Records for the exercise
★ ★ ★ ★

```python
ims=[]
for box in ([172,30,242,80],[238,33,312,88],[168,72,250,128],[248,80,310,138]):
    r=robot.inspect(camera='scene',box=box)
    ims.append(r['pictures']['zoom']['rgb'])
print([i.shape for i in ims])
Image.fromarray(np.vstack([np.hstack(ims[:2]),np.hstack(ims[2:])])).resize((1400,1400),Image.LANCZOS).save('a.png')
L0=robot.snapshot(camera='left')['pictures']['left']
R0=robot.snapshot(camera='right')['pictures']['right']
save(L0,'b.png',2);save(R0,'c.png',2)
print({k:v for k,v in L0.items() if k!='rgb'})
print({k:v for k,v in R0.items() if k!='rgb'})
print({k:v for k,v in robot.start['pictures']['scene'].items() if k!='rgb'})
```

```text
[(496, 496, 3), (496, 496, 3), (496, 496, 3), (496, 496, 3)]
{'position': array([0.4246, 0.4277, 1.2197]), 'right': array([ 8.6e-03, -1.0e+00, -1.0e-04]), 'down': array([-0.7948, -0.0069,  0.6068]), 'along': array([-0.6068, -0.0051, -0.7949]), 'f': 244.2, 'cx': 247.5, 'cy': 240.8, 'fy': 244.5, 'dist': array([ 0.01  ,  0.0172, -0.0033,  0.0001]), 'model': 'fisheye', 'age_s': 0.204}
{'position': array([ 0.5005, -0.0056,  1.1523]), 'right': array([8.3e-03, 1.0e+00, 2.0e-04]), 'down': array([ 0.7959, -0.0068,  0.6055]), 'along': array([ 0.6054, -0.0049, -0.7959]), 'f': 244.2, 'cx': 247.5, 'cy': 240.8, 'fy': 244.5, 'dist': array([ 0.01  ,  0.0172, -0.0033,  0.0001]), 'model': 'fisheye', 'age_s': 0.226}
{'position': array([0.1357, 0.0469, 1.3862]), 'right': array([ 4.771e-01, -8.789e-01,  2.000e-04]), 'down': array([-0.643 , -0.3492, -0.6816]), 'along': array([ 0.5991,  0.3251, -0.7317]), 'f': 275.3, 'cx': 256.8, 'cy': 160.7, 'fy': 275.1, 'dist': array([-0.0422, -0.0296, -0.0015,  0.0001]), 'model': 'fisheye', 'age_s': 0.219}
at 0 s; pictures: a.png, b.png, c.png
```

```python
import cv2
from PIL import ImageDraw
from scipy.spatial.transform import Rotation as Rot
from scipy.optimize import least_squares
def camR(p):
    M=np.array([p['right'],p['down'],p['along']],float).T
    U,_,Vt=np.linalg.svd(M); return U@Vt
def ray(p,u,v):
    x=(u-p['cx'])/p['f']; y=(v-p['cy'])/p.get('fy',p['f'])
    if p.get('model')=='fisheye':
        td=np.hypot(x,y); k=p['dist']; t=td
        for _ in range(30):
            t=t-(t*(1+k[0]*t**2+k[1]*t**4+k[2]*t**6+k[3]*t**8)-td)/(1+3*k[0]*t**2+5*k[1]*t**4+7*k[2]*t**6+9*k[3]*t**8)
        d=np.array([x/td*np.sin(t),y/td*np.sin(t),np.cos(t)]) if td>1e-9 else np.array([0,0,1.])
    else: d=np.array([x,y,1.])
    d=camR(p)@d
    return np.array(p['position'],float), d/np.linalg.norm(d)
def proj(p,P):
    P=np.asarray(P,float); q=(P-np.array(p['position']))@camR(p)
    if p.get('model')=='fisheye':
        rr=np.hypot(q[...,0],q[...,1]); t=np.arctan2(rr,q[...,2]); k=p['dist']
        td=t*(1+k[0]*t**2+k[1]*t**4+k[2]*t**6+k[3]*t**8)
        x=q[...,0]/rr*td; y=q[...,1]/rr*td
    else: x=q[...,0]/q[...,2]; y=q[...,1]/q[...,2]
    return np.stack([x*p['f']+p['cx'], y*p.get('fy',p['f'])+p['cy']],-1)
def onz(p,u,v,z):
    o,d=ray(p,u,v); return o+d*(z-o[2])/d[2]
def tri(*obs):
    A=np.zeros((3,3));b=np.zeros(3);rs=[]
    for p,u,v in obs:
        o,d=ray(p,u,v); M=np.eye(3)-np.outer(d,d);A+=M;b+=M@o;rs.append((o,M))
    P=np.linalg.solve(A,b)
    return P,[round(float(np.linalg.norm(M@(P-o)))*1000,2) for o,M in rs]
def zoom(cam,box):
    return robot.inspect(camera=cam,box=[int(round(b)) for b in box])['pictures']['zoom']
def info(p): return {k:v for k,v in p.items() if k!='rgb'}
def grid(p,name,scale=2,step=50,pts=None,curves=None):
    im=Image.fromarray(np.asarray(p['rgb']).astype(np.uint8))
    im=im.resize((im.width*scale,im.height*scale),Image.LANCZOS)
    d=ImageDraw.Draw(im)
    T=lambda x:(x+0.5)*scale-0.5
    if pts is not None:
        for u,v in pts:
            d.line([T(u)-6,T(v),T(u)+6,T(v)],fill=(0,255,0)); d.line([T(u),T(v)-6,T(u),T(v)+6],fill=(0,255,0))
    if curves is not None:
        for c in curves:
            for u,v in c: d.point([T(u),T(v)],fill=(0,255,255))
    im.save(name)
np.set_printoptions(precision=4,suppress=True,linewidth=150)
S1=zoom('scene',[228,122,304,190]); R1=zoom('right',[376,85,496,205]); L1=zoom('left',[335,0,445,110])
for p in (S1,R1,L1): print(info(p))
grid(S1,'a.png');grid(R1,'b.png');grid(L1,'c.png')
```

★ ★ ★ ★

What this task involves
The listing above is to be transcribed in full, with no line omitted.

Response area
```python
ims=[]
for box in ([172,30,242,80],[238,33,312,88],[168,72,250,128],[248,80,310,138]):
    r=robot.inspect(camera='scene',box=box)
    ims.append(r['pictures']['zoom']['rgb'])
print([i.shape for i in ims])
Image.fromarray(np.vstack([np.hstack(ims[:2]),np.hstack(ims[2:])])).resize((1400,1400),Image.LANCZOS).save('a.png')
L0=robot.snapshot(camera='left')['pictures']['left']
R0=robot.snapshot(camera='right')['pictures']['right']
save(L0,'b.png',2);save(R0,'c.png',2)
print({k:v for k,v in L0.items() if k!='rgb'})
print({k:v for k,v in R0.items() if k!='rgb'})
print({k:v for k,v in robot.start['pictures']['scene'].items() if k!='rgb'})
```

```text
[(496, 496, 3), (496, 496, 3), (496, 496, 3), (496, 496, 3)]
{'position': array([0.4246, 0.4277, 1.2197]), 'right': array([ 8.6e-03, -1.0e+00, -1.0e-04]), 'down': array([-0.7948, -0.0069,  0.6068]), 'along': array([-0.6068, -0.0051, -0.7949]), 'f': 244.2, 'cx': 247.5, 'cy': 240.8, 'fy': 244.5, 'dist': array([ 0.01  ,  0.0172, -0.0033,  0.0001]), 'model': 'fisheye', 'age_s': 0.204}
{'position': array([ 0.5005, -0.0056,  1.1523]), 'right': array([8.3e-03, 1.0e+00, 2.0e-04]), 'down': array([ 0.7959, -0.0068,  0.6055]), 'along': array([ 0.6054, -0.0049, -0.7959]), 'f': 244.2, 'cx': 247.5, 'cy': 240.8, 'fy': 244.5, 'dist': array([ 0.01  ,  0.0172, -0.0033,  0.0001]), 'model': 'fisheye', 'age_s': 0.226}
{'position': array([0.1357, 0.0469, 1.3862]), 'right': array([ 4.771e-01, -8.789e-01,  2.000e-04]), 'down': array([-0.643 , -0.3492, -0.6816]), 'along': array([ 0.5991,  0.3251, -0.7317]), 'f': 275.3, 'cx': 256.8, 'cy': 160.7, 'fy': 275.1, 'dist': array([-0.0422, -0.0296, -0.0015,  0.0001]), 'model': 'fisheye', 'age_s': 0.219}
at 0 s; pictures: a.png, b.png, c.png
```

```python
import cv2
from PIL import ImageDraw
from scipy.spatial.transform import Rotation as Rot
from scipy.optimize import least_squares
def camR(p):
    M=np.array([p['right'],p['down'],p['along']],float).T
    U,_,Vt=np.linalg.svd(M); return U@Vt
def ray(p,u,v):
    x=(u-p['cx'])/p['f']; y=(v-p['cy'])/p.get('fy',p['f'])
    if p.get('model')=='fisheye':
        td=np.hypot(x,y); k=p['dist']; t=td
        for _ in range(30):
            t=t-(t*(1+k[0]*t**2+k[1]*t**4+k[2]*t**6+k[3]*t**8)-td)/(1+3*k[0]*t**2+5*k[1]*t**4+7*k[2]*t**6+9*k[3]*t**8)
        d=np.array([x/td*np.sin(t),y/td*np.sin(t),np.cos(t)]) if td>1e-9 else np.array([0,0,1.])
    else: d=np.array([x,y,1.])
    d=camR(p)@d
    return np.array(p['position'],float), d/np.linalg.norm(d)
def proj(p,P):
    P=np.asarray(P,float); q=(P-np.array(p['position']))@camR(p)
    if p.get('model')=='fisheye':
        rr=np.hypot(q[...,0],q[...,1]); t=np.arctan2(rr,q[...,2]); k=p['dist']
        td=t*(1+k[0]*t**2+k[1]*t**4+k[2]*t**6+k[3]*t**8)
        x=q[...,0]/rr*td; y=q[...,1]/rr*td
    else: x=q[...,0]/q[...,2]; y=q[...,1]/q[...,2]
    return np.stack([x*p['f']+p['cx'], y*p.get('fy',p['f'])+p['cy']],-1)
def onz(p,u,v,z):
    o,d=ray(p,u,v); return o+d*(z-o[2])/d[2]
def tri(*obs):
    A=np.zeros((3,3));b=np.zeros(3);rs=[]
    for p,u,v in obs:
        o,d=ray(p,u,v); M=np.eye(3)-np.outer(d,d);A+=M;b+=M@o;rs.append((o,M))
    P=np.linalg.solve(A,b)
    return P,[round(float(np.linalg.norm(M@(P-o)))*1000,2) for o,M in rs]
def zoom(cam,box):
    return robot.inspect(camera=cam,box=[int(round(b)) for b in box])['pictures']['zoom']
def info(p): return {k:v for k,v in p.items() if k!='rgb'}
def grid(p,name,scale=2,step=50,pts=None,curves=None):
    im=Image.fromarray(np.asarray(p['rgb']).astype(np.uint8))
    im=im.resize((im.width*scale,im.height*scale),Image.LANCZOS)
    d=ImageDraw.Draw(im)
    T=lambda x:(x+0.5)*scale-0.5
    if pts is not None:
        for u,v in pts:
            d.line([T(u)-6,T(v),T(u)+6,T(v)],fill=(0,255,0)); d.line([T(u),T(v)-6,T(u),T(v)+6],fill=(0,255,0))
    if curves is not None:
        for c in curves:
            for u,v in c: d.point([T(u),T(v)],fill=(0,255,255))
    im.save(name)
np.set_printoptions(precision=4,suppress=True,linewidth=150)
S1=zoom('scene',[228,122,304,190]); R1=zoom('right',[376,85,496,205]); L1=zoom('left',[335,0,445,110])
for p in (S1,R1,L1): print(info(p))
grid(S1,'a.png');grid(R1,'b.png');grid(L1,'c.png')
```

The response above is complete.